Dostal Alley, Easy Street and Famous Bonanza--these are products of an underwhelming experiment of the early 90’s, when Colorado attempted to reinvent the town as a caricature of its former self, forbidding people from building houses of any style other than the traditional brick houses of its mining days and create a new angle on chance that drew greedy men there in the first place.
I stop for a soda at Annie Oakley’s Emporium, but I’m a quarter short. Oh well, I could always get a few Owl Cigars, whose building reads ‘still only 5 cents’ in my rearview mirror as I leave the city, soon to be forgotten amongst the peaks and valleys of the jagged, rocky mountains.

Friday, September 2, 2011

Why I Write


I write because Patrick McDunn, my senile high school English teacher who didn't even know my name told me I could. 'You use the right words,' he said, and I often question whether that's a semi-legitimate
reason for doing anything or if I'm wasting my time magnifying the scope and meaning of my life with words like 'self-discovery' and 'transformation.'

But in ways that is exactly why. It's all an effort to get closer to the truth of myself or to make some precise, profound realization, which has been biding its time beneath a trap door in my mind's labyrinth until it decides to reveal itself to me. When I don't write, I end up vocalizing all the obsessive compulsive thoughts that belong on the page to no audience except myself, ignorant of the fact that strangers observe, eavesdrop, or stare. Writing gives me free therapy sessions, whenever I want them (I don't claim to be insane--that would be an injustice to the truly insane--but I was once advised by a professional to investigate Stockholm Syndrome. Don't ask). Yet I still find myself grasping onto my training wheels with a death grip, terrified at what might happen should I fully devote myself to the craft.
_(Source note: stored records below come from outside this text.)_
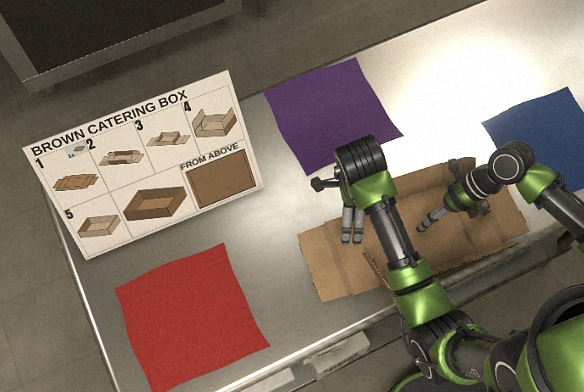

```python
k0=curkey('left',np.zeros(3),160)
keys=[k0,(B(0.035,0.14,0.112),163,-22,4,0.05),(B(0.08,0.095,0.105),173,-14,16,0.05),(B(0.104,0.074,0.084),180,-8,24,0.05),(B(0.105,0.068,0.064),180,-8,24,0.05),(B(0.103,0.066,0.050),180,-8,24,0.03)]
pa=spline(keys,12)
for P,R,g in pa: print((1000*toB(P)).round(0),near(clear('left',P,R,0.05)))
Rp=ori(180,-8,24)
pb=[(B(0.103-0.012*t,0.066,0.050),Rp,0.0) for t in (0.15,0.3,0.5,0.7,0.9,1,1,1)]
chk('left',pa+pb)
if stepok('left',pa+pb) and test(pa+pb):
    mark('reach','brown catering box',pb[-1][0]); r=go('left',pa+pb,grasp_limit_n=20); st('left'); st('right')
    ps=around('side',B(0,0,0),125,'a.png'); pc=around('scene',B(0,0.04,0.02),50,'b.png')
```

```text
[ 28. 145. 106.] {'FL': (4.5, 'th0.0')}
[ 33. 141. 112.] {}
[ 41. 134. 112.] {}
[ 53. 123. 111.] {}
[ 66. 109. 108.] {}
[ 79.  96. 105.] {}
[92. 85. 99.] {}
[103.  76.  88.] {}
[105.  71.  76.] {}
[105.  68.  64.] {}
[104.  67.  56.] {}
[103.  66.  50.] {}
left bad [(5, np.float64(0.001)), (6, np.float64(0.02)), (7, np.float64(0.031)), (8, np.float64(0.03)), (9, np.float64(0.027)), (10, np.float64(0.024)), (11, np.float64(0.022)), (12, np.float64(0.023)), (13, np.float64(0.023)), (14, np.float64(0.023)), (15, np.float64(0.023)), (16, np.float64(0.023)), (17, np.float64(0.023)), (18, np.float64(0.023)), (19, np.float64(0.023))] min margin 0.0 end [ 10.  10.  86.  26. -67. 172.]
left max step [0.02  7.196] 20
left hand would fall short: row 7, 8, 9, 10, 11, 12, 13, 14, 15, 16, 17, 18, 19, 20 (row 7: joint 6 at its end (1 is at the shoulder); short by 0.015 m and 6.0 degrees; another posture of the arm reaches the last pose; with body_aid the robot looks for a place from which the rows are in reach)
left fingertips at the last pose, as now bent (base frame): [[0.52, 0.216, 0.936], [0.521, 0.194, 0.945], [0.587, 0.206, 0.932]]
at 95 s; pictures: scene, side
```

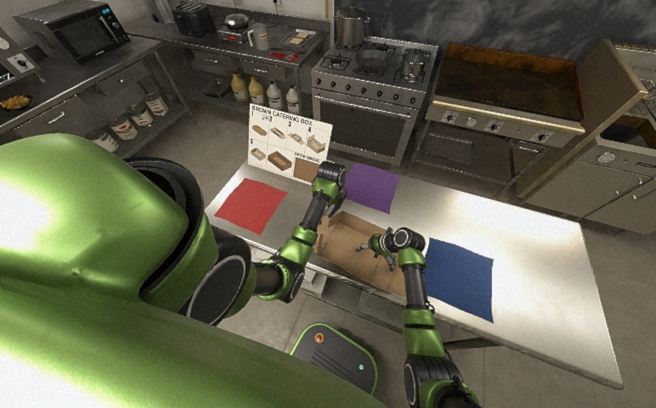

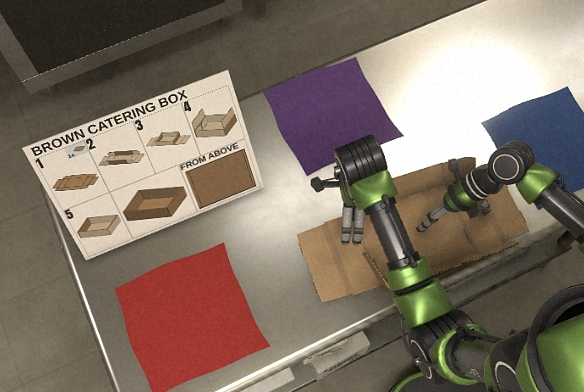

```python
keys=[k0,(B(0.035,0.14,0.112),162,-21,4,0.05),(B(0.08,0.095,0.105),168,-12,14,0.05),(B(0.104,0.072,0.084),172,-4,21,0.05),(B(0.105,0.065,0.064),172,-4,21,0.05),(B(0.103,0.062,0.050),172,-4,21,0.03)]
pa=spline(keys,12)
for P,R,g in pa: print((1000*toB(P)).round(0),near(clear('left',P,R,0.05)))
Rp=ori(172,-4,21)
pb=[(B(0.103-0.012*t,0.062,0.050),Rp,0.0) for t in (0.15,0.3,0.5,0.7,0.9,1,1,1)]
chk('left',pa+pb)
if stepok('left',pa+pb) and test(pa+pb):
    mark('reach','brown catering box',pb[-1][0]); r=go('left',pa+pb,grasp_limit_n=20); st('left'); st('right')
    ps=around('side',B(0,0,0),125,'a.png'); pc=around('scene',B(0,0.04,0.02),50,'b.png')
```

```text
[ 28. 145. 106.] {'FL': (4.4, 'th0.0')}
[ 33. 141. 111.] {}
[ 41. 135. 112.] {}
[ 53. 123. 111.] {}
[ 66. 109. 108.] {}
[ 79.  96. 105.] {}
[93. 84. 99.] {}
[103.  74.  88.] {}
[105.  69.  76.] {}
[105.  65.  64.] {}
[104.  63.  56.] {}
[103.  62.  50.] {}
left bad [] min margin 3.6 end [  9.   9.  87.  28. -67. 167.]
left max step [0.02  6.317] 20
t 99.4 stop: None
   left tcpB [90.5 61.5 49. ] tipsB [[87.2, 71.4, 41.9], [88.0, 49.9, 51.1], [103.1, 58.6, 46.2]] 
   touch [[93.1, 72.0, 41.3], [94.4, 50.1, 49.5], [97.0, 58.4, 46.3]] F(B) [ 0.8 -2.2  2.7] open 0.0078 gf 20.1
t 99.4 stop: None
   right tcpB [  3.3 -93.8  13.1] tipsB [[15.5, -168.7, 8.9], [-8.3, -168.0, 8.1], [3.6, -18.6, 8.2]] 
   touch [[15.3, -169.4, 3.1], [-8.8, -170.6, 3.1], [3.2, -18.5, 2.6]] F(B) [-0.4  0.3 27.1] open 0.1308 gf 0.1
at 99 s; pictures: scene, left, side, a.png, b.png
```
I write to retain some sanity within myself, and perhaps because of this my writing is still very scattered, unfocused. It consists of scribbled notes of potentially pertinent information and lists of words and titles and ideas. Ideas which, at their conception, had every intention to follow through with the promise they captured in the moment, yet were thrown into a box with a litter of similar moments and shoved in the cobweb friendly area of my brain. I want to write in order to make sense of the cyclonic chaos and create something worth reading.